Decisions made during the design and construction phase of the HRSG can have a tremendous impact on the chemistry control that can be used to prevent corrosion.

Auxiliary Steam Generating System - steam from auxiliary boilers may be used for brief periods at start-up, used to maintain vacuum during longer outages or used for sparging of the HRSG. Purity of steam from auxiliary boilers should be the same as that of steam produced in the HRSG. Contaminants in auxiliary steam may make cleanup of the steam/water cycle more difficult at a subsequent start-up.

Cascading Drum Blowdown - in multi-pressure steam drum HRSG units, cascading of steam drum blowdown is a common design configuration. Cascading blowdown generally refers to the process in which the continuous blowdown from a steam drum is discharged into a lower pressure steam drum to capture blowdown energy and improve cycle efficiency. In a three-pressure HRSG unit, the receiving drum for high-pressure (HP) blowdown is normally the intermediate-pressure (IP) drum. In a dual pressure HRSG unit, the receiving drum would be the low- pressure (LP) drum. In many HRSG designs, LP drum water is used for steam attemperation purposes. In this case, cascading to a LP drum is unacceptable. Although cascading blowdown improves overall plant efficiency, it can result in chemistry-related concerns and issues that must be addressed at the design phase. For example, low molecular weight organic acids produced from degradation of certain organics in the HP steam drum can cause low drum water pH in the receiving drum.

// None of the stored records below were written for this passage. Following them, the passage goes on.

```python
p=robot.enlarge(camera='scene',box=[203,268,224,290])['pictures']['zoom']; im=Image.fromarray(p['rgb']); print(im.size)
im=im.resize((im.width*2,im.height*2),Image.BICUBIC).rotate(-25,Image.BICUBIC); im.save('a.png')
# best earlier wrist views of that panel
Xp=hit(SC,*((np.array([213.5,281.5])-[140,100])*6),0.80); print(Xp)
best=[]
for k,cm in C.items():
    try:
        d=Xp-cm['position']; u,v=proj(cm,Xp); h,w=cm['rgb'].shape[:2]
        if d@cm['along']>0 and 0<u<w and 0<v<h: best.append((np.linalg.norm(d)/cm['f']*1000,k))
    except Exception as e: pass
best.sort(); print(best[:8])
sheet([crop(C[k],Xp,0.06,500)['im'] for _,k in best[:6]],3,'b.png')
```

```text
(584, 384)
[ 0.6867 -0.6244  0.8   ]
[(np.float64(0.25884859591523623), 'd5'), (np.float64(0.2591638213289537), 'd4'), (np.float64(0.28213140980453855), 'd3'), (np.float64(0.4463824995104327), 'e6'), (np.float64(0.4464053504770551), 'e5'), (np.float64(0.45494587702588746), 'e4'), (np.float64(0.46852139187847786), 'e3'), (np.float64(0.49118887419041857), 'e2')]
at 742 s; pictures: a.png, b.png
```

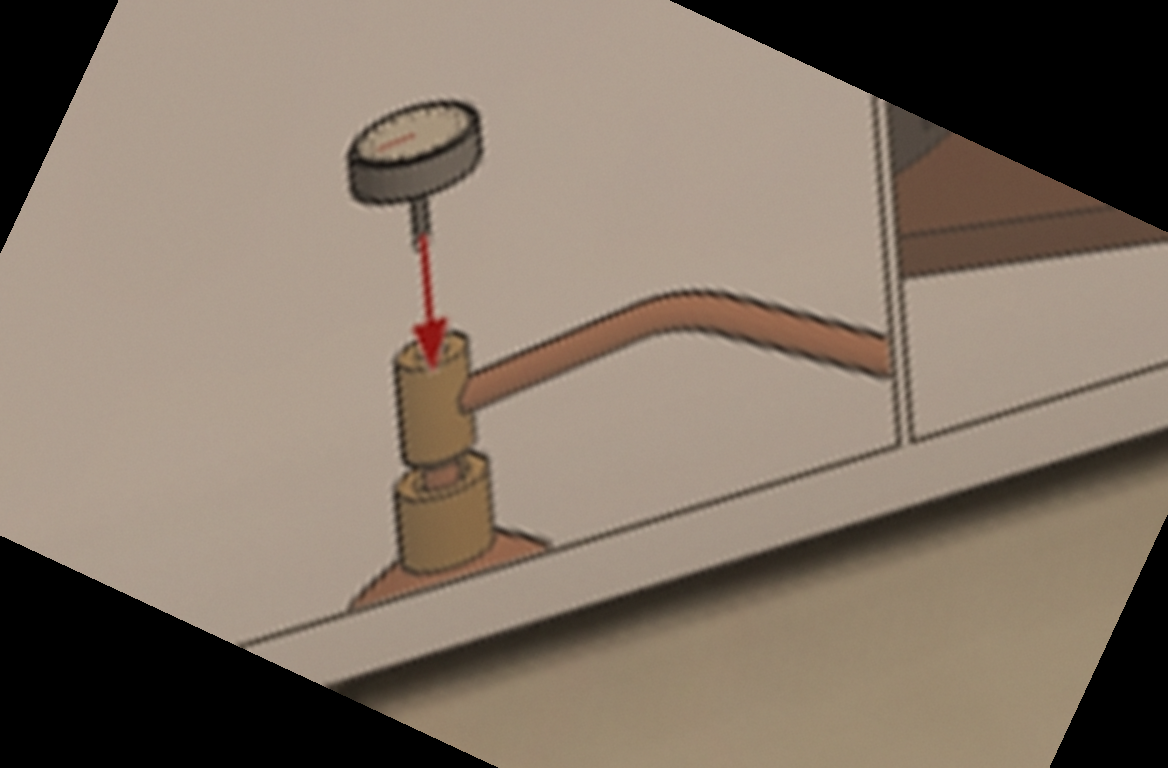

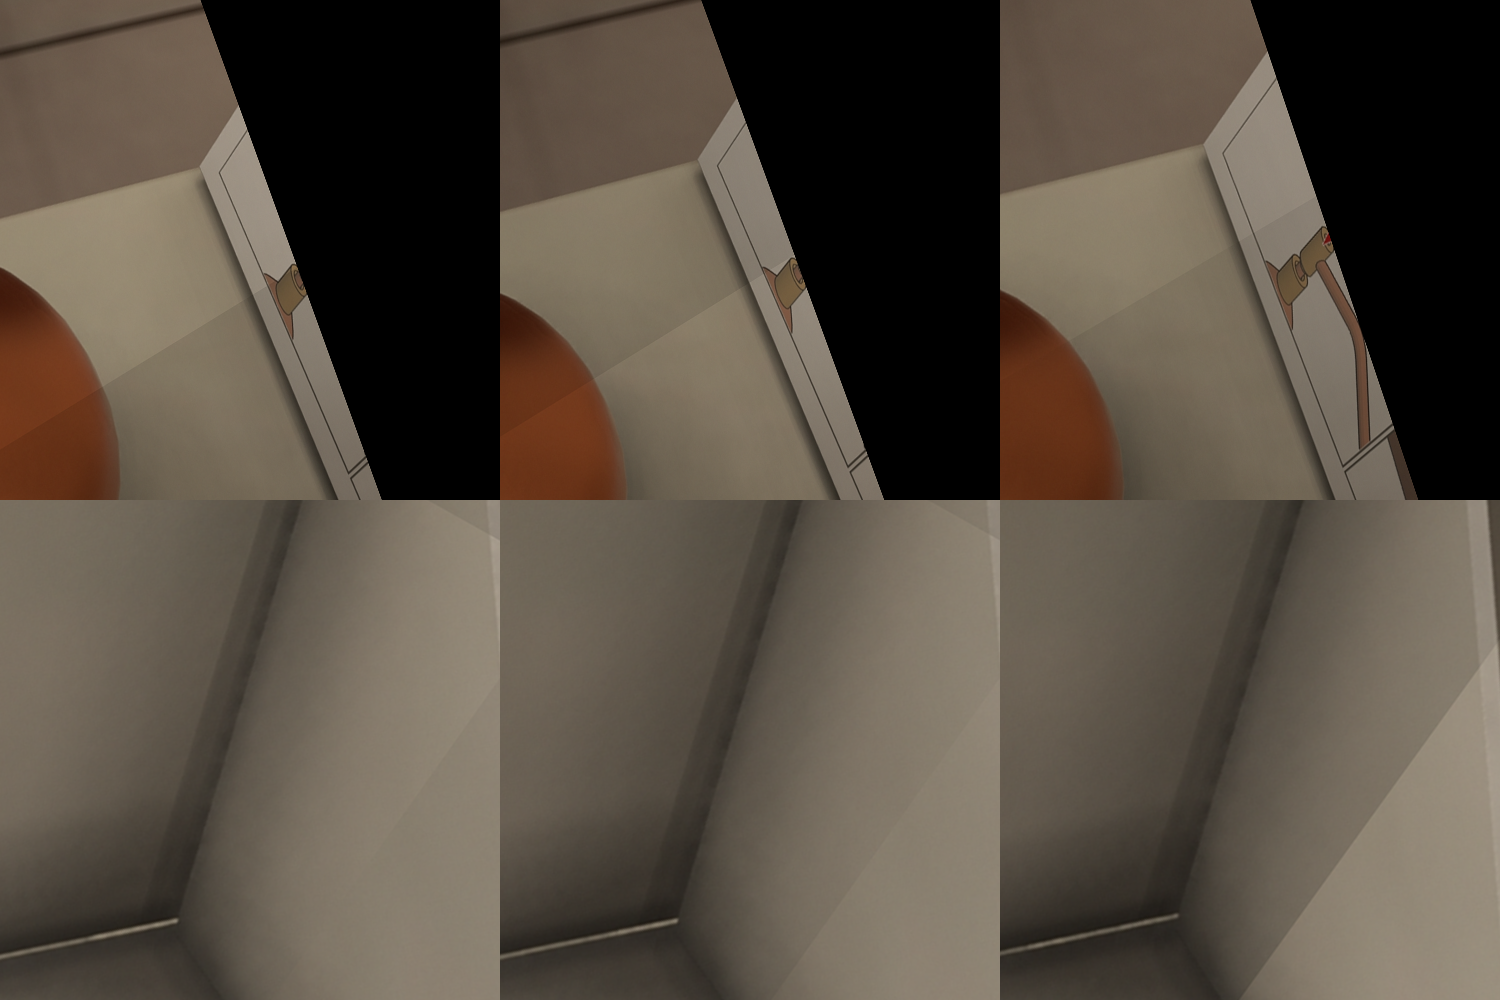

Drums receiving blowdown from a higher pressure drum must themselves have a blowdown system adequate for appropriately controlling their own drum water chemistry. For start-up and emergency operation, provision should be made for independent control and discharge to waste of normally cascaded blowdown.

Condensate/process Return polishing - condensate filters/polishers can be very effective for removing contaminants and corrosion products from the feedwater thereby minimizing deposits in the HRSG. Their inclusion is considered standard practice for once-through HRSGs, for drum HRSGs that operate on an oxygenated treatment (OT) program, and for units that collect condensate from an industrial process or from a central heating system. They should also be strongly considered for HRSGs that operate at greater than 1800 psig (12.5 MPa) or on any HRSG that will operate on an all-volatile treatment (AVT) program. These systems should be equipped with adequate monitoring of returned condensate and reliable systems for quick dumping of out-of-specification condensate upstream of the polishers to avoid contamination of not only the steam/water cycle, but the condensate polishers as well. See Table 8b.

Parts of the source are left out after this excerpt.